In Nichols v. Stretton, 100 Queen’s Bench, 346, it was held: “A covenant by an attorney’s articled clerk not to act as attorney for any person who had already been or should thereafter become a client of the plaintiff was held to be unreasonable, but valid as to the persons who were clients before and during the defendant’s articles.”

In Hitchcock v. Coker, supra, it was held as follows: “It is not unreasonable that the duration of the restric*735tion should not be limited to the life of the person for whose benefit it is made, or to the time during which he may carry on the business as it may be necessary in order to secure the value of his business to a purchaser or to his representatives after his death, that the restriction be continued for the whole life of the party upon whom it is imposed.” See, also, Pemberton v. Vaughan, 10 Q. B., 87; Page on Contracts, vol. 1, secs. 379, 380.

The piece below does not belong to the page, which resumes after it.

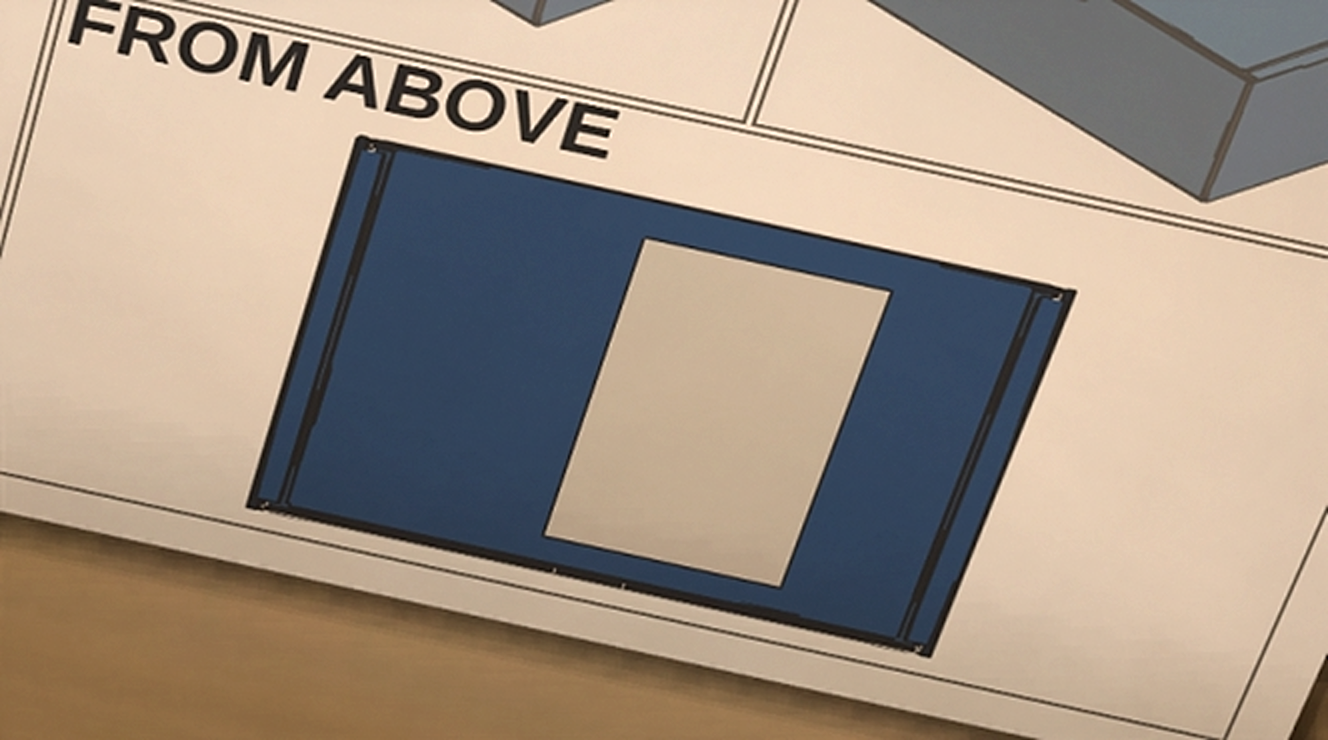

Our examination of the authorities has not confirmed the suggestion of learned counsel that a contract inhibiting future professional competition is not valid, unless at the time the party inhibited has an established practice or professional good will or a mercantile business which may be made the subject of sale. On the contrary, we find numerous cases, English and American, where a clerk or employee, teacher or salesman, on entering the service of a tradesman, manufacturer, or professional man, has been bound by a lawful contract not to engage in a competitive business with his employer. In the present case, the defendant was paid for his services a salary of $100 per month, which was large compensation to a young man who had just graduated, and under the authorities it was perfectly competent for the parties to make the contract in question which only prohibits the future competition in Union City and vicinity. We think this contract was reasonable and not oppressive; nor was it in any way detrimental to the interests of the public.

It results that the decree of the chancellor will be affirmed.